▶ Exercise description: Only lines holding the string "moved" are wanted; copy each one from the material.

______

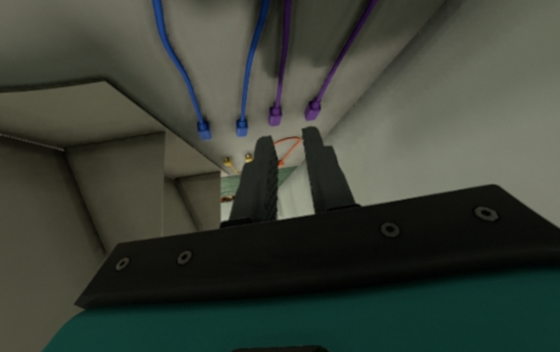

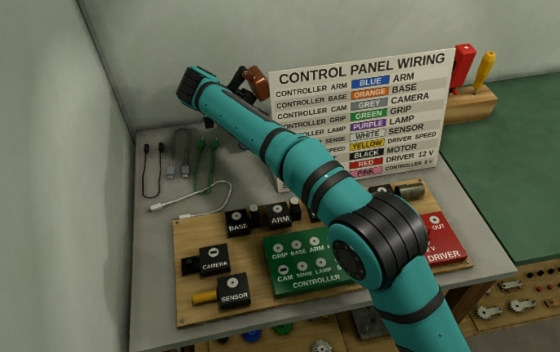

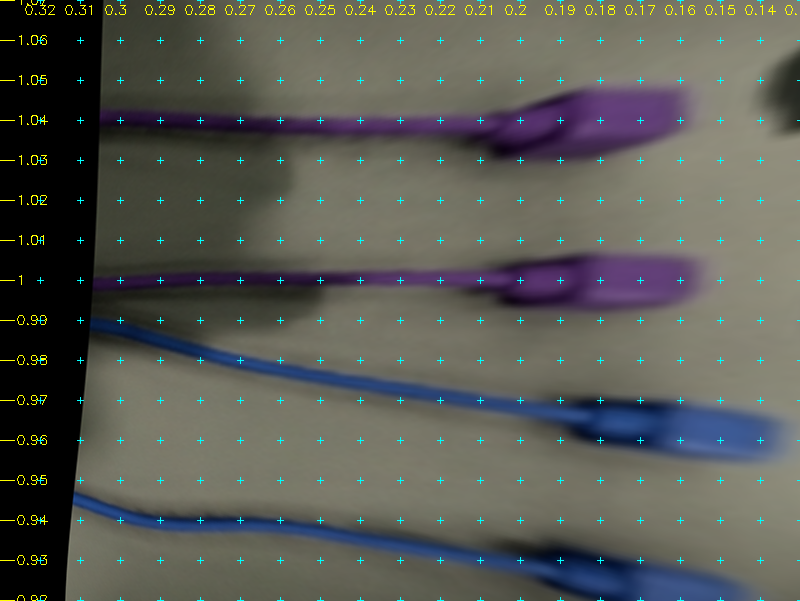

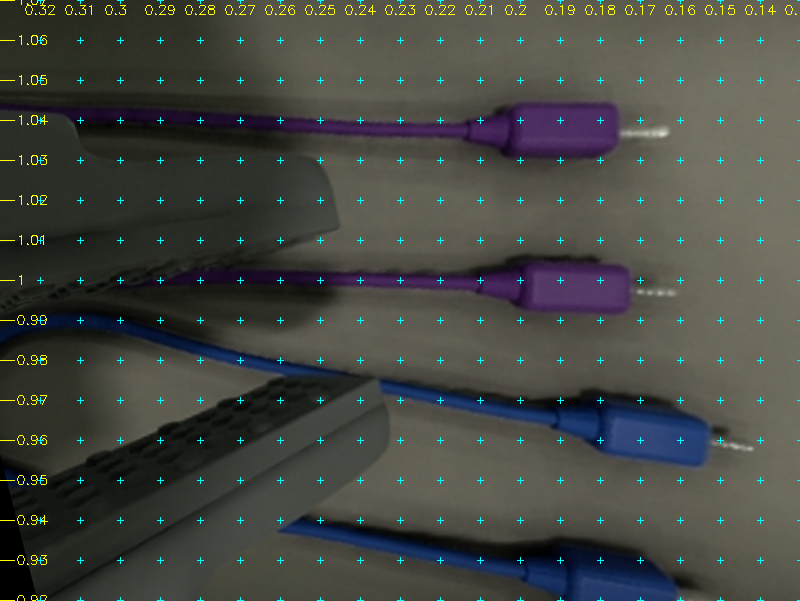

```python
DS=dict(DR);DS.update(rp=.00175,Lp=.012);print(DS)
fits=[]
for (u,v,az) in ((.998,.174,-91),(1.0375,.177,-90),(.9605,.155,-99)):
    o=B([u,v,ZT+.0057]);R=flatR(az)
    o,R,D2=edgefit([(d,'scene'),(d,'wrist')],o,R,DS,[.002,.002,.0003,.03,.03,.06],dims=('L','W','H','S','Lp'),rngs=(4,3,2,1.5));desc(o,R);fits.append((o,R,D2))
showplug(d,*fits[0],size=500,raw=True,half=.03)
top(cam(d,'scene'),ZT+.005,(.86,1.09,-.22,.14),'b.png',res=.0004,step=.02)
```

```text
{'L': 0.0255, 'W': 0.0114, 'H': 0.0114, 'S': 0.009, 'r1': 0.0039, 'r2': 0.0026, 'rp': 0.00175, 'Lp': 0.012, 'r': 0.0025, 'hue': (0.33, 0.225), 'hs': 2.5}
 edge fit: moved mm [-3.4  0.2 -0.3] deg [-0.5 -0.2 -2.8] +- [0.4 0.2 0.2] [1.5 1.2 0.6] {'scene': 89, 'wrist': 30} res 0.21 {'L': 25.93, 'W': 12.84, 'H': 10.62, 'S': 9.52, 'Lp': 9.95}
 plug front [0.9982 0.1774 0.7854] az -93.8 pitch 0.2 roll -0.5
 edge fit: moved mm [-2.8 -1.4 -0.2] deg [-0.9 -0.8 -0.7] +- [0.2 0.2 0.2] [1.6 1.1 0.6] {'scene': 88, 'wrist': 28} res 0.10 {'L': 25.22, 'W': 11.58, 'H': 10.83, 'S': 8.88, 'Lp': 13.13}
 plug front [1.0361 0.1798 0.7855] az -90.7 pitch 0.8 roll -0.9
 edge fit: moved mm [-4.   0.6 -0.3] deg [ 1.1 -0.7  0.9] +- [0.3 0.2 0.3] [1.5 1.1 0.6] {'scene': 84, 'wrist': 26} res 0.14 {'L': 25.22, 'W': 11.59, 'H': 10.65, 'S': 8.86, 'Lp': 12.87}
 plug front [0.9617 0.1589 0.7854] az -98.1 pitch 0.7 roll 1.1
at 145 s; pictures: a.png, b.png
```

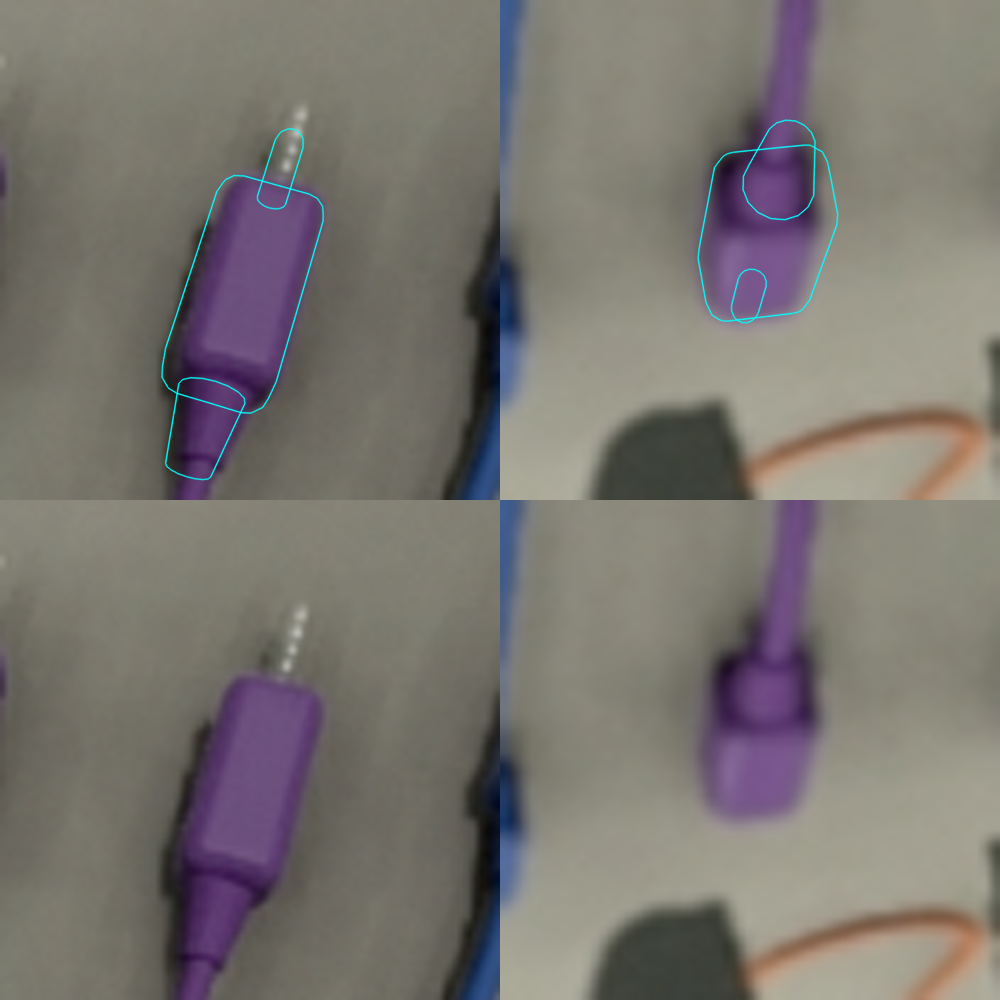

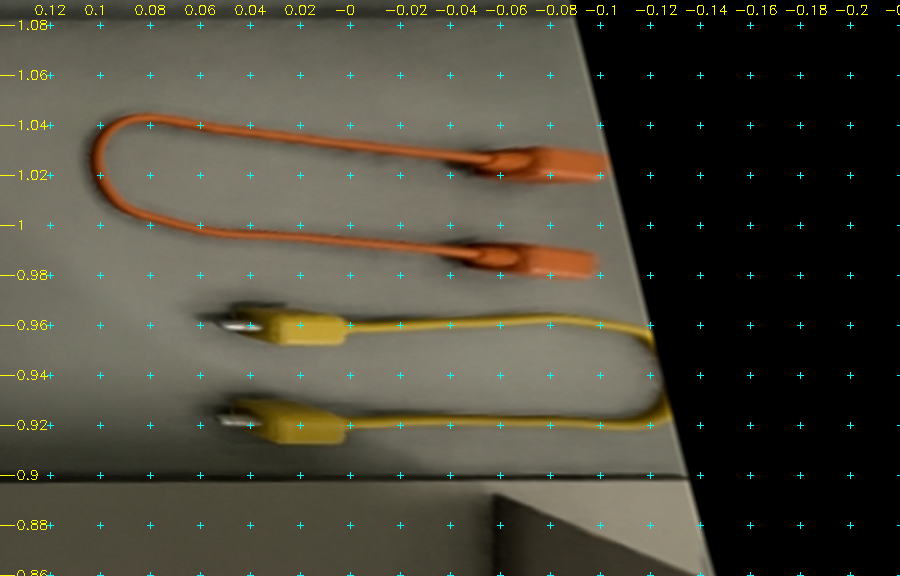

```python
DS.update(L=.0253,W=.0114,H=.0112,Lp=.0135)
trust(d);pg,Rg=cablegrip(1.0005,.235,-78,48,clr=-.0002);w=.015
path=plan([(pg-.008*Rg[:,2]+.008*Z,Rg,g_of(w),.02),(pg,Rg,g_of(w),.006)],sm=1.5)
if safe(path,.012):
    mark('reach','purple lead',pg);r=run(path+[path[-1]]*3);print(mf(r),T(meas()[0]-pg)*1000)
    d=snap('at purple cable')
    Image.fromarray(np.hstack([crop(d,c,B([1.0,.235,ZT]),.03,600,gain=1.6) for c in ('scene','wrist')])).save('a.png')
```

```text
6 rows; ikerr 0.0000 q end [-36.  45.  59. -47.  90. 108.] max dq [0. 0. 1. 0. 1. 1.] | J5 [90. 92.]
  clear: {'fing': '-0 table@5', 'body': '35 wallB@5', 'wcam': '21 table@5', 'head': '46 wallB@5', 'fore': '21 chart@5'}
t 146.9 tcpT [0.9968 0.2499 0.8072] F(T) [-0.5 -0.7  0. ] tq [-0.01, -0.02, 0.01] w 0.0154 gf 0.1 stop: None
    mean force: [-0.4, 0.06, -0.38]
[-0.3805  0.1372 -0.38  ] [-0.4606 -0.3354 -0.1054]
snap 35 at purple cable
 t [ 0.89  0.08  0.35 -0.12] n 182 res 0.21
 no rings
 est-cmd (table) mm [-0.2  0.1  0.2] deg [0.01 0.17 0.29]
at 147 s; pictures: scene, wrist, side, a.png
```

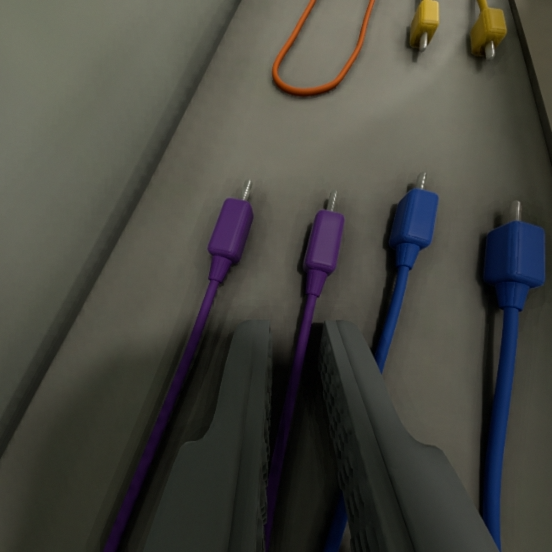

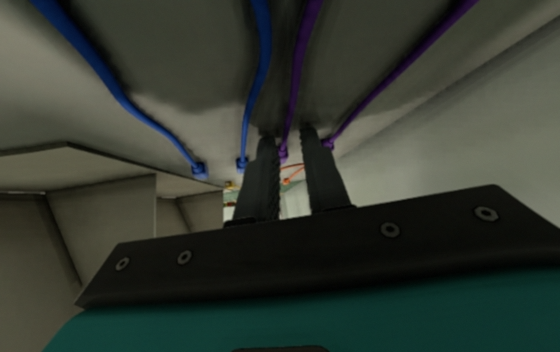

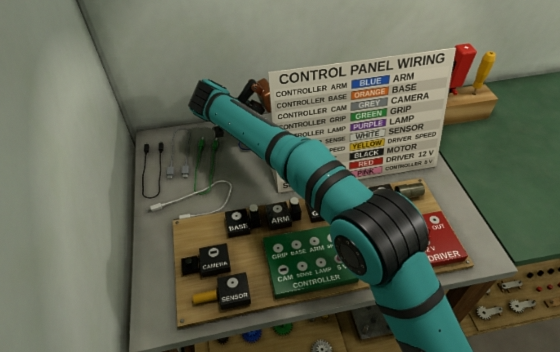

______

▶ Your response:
 edge fit: moved mm [-3.4  0.2 -0.3] deg [-0.5 -0.2 -2.8] +- [0.4 0.2 0.2] [1.5 1.2 0.6] {'scene': 89, 'wrist': 30} res 0.21 {'L': 25.93, 'W': 12.84, 'H': 10.62, 'S': 9.52, 'Lp': 9.95}
 edge fit: moved mm [-2.8 -1.4 -0.2] deg [-0.9 -0.8 -0.7] +- [0.2 0.2 0.2] [1.6 1.1 0.6] {'scene': 88, 'wrist': 28} res 0.10 {'L': 25.22, 'W': 11.58, 'H': 10.83, 'S': 8.88, 'Lp': 13.13}
 edge fit: moved mm [-4.   0.6 -0.3] deg [ 1.1 -0.7  0.9] +- [0.3 0.2 0.3] [1.5 1.1 0.6] {'scene': 84, 'wrist': 26} res 0.14 {'L': 25.22, 'W': 11.59, 'H': 10.65, 'S': 8.86, 'Lp': 12.87}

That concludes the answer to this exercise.